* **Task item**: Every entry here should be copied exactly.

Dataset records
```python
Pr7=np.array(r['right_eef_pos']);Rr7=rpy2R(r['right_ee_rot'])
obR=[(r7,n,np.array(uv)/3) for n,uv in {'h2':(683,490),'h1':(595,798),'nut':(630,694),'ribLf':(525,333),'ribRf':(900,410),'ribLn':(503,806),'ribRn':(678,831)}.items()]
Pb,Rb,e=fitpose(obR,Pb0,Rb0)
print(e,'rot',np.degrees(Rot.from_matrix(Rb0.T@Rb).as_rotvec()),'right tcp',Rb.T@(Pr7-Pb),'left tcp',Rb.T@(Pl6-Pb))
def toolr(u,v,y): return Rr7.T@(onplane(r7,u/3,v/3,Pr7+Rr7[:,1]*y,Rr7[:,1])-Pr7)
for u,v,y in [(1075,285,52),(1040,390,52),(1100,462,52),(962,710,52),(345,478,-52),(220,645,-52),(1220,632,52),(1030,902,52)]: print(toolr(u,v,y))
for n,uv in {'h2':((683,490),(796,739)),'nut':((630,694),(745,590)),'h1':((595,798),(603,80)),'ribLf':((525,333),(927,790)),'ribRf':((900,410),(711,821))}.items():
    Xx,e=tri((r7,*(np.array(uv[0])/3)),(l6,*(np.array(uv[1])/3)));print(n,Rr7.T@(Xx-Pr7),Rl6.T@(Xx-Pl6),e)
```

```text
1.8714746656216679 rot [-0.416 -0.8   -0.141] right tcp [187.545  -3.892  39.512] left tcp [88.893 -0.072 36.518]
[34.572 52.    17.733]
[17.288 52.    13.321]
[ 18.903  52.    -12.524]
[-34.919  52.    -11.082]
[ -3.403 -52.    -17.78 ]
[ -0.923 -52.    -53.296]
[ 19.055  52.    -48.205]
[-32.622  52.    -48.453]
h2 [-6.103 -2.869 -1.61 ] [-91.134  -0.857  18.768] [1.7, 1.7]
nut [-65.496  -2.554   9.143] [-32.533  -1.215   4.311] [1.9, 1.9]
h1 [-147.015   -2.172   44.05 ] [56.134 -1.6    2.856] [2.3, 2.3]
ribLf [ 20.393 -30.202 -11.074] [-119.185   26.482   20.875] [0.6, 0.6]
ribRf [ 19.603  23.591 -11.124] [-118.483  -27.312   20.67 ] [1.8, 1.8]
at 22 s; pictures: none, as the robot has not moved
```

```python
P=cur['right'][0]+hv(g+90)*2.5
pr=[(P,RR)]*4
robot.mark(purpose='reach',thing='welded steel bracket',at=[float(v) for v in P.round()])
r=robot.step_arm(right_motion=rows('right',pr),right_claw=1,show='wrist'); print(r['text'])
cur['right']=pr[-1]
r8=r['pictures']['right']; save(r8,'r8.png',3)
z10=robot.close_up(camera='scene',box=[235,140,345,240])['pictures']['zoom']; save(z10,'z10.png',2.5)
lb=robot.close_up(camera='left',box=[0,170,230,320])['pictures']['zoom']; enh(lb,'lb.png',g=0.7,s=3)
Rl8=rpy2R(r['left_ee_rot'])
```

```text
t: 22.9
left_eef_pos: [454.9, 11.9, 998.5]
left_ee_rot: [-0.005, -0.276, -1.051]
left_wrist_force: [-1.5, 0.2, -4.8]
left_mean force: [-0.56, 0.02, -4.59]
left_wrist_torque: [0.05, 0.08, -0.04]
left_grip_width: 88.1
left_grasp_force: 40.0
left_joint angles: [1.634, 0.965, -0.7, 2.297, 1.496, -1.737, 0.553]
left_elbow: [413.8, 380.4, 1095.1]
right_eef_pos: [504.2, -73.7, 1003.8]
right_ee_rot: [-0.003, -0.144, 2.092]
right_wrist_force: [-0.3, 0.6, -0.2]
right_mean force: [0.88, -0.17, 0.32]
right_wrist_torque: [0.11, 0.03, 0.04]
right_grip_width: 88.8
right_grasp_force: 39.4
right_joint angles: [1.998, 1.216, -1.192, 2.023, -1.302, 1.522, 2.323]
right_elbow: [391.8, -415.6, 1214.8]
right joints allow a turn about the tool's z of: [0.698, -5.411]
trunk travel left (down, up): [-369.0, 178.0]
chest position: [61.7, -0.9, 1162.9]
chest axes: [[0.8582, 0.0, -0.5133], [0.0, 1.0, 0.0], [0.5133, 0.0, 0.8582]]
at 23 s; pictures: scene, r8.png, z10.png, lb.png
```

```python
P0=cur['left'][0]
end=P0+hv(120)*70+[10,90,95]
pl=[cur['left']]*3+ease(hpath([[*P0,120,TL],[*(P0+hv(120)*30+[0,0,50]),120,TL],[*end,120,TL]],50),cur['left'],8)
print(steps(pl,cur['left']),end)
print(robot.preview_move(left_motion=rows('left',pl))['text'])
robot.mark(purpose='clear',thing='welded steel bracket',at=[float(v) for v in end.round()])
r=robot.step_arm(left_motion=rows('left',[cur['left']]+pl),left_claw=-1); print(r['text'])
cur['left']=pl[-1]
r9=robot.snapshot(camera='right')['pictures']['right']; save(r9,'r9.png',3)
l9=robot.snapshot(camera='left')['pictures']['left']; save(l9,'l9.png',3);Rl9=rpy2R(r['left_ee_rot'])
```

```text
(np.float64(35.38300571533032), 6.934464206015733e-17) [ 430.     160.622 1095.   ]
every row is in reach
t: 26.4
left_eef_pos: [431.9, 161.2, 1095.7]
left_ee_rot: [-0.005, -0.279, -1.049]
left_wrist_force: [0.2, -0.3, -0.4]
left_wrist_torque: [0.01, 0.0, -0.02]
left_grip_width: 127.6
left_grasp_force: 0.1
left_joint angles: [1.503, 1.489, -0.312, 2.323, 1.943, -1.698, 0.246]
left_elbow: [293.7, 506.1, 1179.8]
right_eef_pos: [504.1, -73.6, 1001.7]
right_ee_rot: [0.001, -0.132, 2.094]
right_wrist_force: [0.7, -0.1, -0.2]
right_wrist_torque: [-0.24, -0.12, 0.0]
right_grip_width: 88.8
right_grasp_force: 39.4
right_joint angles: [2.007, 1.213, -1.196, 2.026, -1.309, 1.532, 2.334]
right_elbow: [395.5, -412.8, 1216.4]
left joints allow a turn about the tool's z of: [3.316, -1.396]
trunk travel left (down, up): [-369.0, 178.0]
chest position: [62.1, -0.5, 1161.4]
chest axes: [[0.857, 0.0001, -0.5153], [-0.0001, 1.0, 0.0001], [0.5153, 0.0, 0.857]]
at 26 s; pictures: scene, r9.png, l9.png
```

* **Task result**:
```python
Pr7=np.array(r['right_eef_pos']);Rr7=rpy2R(r['right_ee_rot'])
obR=[(r7,n,np.array(uv)/3) for n,uv in {'h2':(683,490),'h1':(595,798),'nut':(630,694),'ribLf':(525,333),'ribRf':(900,410),'ribLn':(503,806),'ribRn':(678,831)}.items()]
Pb,Rb,e=fitpose(obR,Pb0,Rb0)
print(e,'rot',np.degrees(Rot.from_matrix(Rb0.T@Rb).as_rotvec()),'right tcp',Rb.T@(Pr7-Pb),'left tcp',Rb.T@(Pl6-Pb))
def toolr(u,v,y): return Rr7.T@(onplane(r7,u/3,v/3,Pr7+Rr7[:,1]*y,Rr7[:,1])-Pr7)
for u,v,y in [(1075,285,52),(1040,390,52),(1100,462,52),(962,710,52),(345,478,-52),(220,645,-52),(1220,632,52),(1030,902,52)]: print(toolr(u,v,y))
for n,uv in {'h2':((683,490),(796,739)),'nut':((630,694),(745,590)),'h1':((595,798),(603,80)),'ribLf':((525,333),(927,790)),'ribRf':((900,410),(711,821))}.items():
    Xx,e=tri((r7,*(np.array(uv[0])/3)),(l6,*(np.array(uv[1])/3)));print(n,Rr7.T@(Xx-Pr7),Rl6.T@(Xx-Pl6),e)
```

```text
1.8714746656216679 rot [-0.416 -0.8   -0.141] right tcp [187.545  -3.892  39.512] left tcp [88.893 -0.072 36.518]
[34.572 52.    17.733]
[17.288 52.    13.321]
[ 18.903  52.    -12.524]
[-34.919  52.    -11.082]
[ -3.403 -52.    -17.78 ]
[ -0.923 -52.    -53.296]
[ 19.055  52.    -48.205]
[-32.622  52.    -48.453]
h2 [-6.103 -2.869 -1.61 ] [-91.134  -0.857  18.768] [1.7, 1.7]
nut [-65.496  -2.554   9.143] [-32.533  -1.215   4.311] [1.9, 1.9]
h1 [-147.015   -2.172   44.05 ] [56.134 -1.6    2.856] [2.3, 2.3]
ribLf [ 20.393 -30.202 -11.074] [-119.185   26.482   20.875] [0.6, 0.6]
ribRf [ 19.603  23.591 -11.124] [-118.483  -27.312   20.67 ] [1.8, 1.8]
at 22 s; pictures: none, as the robot has not moved
```

```python
P=cur['right'][0]+hv(g+90)*2.5
pr=[(P,RR)]*4
robot.mark(purpose='reach',thing='welded steel bracket',at=[float(v) for v in P.round()])
r=robot.step_arm(right_motion=rows('right',pr),right_claw=1,show='wrist'); print(r['text'])
cur['right']=pr[-1]
r8=r['pictures']['right']; save(r8,'r8.png',3)
z10=robot.close_up(camera='scene',box=[235,140,345,240])['pictures']['zoom']; save(z10,'z10.png',2.5)
lb=robot.close_up(camera='left',box=[0,170,230,320])['pictures']['zoom']; enh(lb,'lb.png',g=0.7,s=3)
Rl8=rpy2R(r['left_ee_rot'])
```

```text
t: 22.9
left_eef_pos: [454.9, 11.9, 998.5]
left_ee_rot: [-0.005, -0.276, -1.051]
left_wrist_force: [-1.5, 0.2, -4.8]
left_mean force: [-0.56, 0.02, -4.59]
left_wrist_torque: [0.05, 0.08, -0.04]
left_grip_width: 88.1
left_grasp_force: 40.0
left_joint angles: [1.634, 0.965, -0.7, 2.297, 1.496, -1.737, 0.553]
left_elbow: [413.8, 380.4, 1095.1]
right_eef_pos: [504.2, -73.7, 1003.8]
right_ee_rot: [-0.003, -0.144, 2.092]
right_wrist_force: [-0.3, 0.6, -0.2]
right_mean force: [0.88, -0.17, 0.32]
right_wrist_torque: [0.11, 0.03, 0.04]
right_grip_width: 88.8
right_grasp_force: 39.4
right_joint angles: [1.998, 1.216, -1.192, 2.023, -1.302, 1.522, 2.323]
right_elbow: [391.8, -415.6, 1214.8]
right joints allow a turn about the tool's z of: [0.698, -5.411]
trunk travel left (down, up): [-369.0, 178.0]
chest position: [61.7, -0.9, 1162.9]
chest axes: [[0.8582, 0.0, -0.5133], [0.0, 1.0, 0.0], [0.5133, 0.0, 0.8582]]
at 23 s; pictures: scene, r8.png, z10.png, lb.png
```

```python
P0=cur['left'][0]
end=P0+hv(120)*70+[10,90,95]
pl=[cur['left']]*3+ease(hpath([[*P0,120,TL],[*(P0+hv(120)*30+[0,0,50]),120,TL],[*end,120,TL]],50),cur['left'],8)
print(steps(pl,cur['left']),end)
print(robot.preview_move(left_motion=rows('left',pl))['text'])
robot.mark(purpose='clear',thing='welded steel bracket',at=[float(v) for v in end.round()])
r=robot.step_arm(left_motion=rows('left',[cur['left']]+pl),left_claw=-1); print(r['text'])
cur['left']=pl[-1]
r9=robot.snapshot(camera='right')['pictures']['right']; save(r9,'r9.png',3)
l9=robot.snapshot(camera='left')['pictures']['left']; save(l9,'l9.png',3);Rl9=rpy2R(r['left_ee_rot'])
```

```text
(np.float64(35.38300571533032), 6.934464206015733e-17) [ 430.     160.622 1095.   ]
every row is in reach
t: 26.4
left_eef_pos: [431.9, 161.2, 1095.7]
left_ee_rot: [-0.005, -0.279, -1.049]
left_wrist_force: [0.2, -0.3, -0.4]
left_wrist_torque: [0.01, 0.0, -0.02]
left_grip_width: 127.6
left_grasp_force: 0.1
left_joint angles: [1.503, 1.489, -0.312, 2.323, 1.943, -1.698, 0.246]
left_elbow: [293.7, 506.1, 1179.8]
right_eef_pos: [504.1, -73.6, 1001.7]
right_ee_rot: [0.001, -0.132, 2.094]
right_wrist_force: [0.7, -0.1, -0.2]
right_wrist_torque: [-0.24, -0.12, 0.0]
right_grip_width: 88.8
right_grasp_force: 39.4
right_joint angles: [2.007, 1.213, -1.196, 2.026, -1.309, 1.532, 2.334]
right_elbow: [395.5, -412.8, 1216.4]
left joints allow a turn about the tool's z of: [3.316, -1.396]
trunk travel left (down, up): [-369.0, 178.0]
chest position: [62.1, -0.5, 1161.4]
chest axes: [[0.857, 0.0001, -0.5153], [-0.0001, 1.0, 0.0001], [0.5153, 0.0, 0.857]]
at 26 s; pictures: scene, r9.png, l9.png
```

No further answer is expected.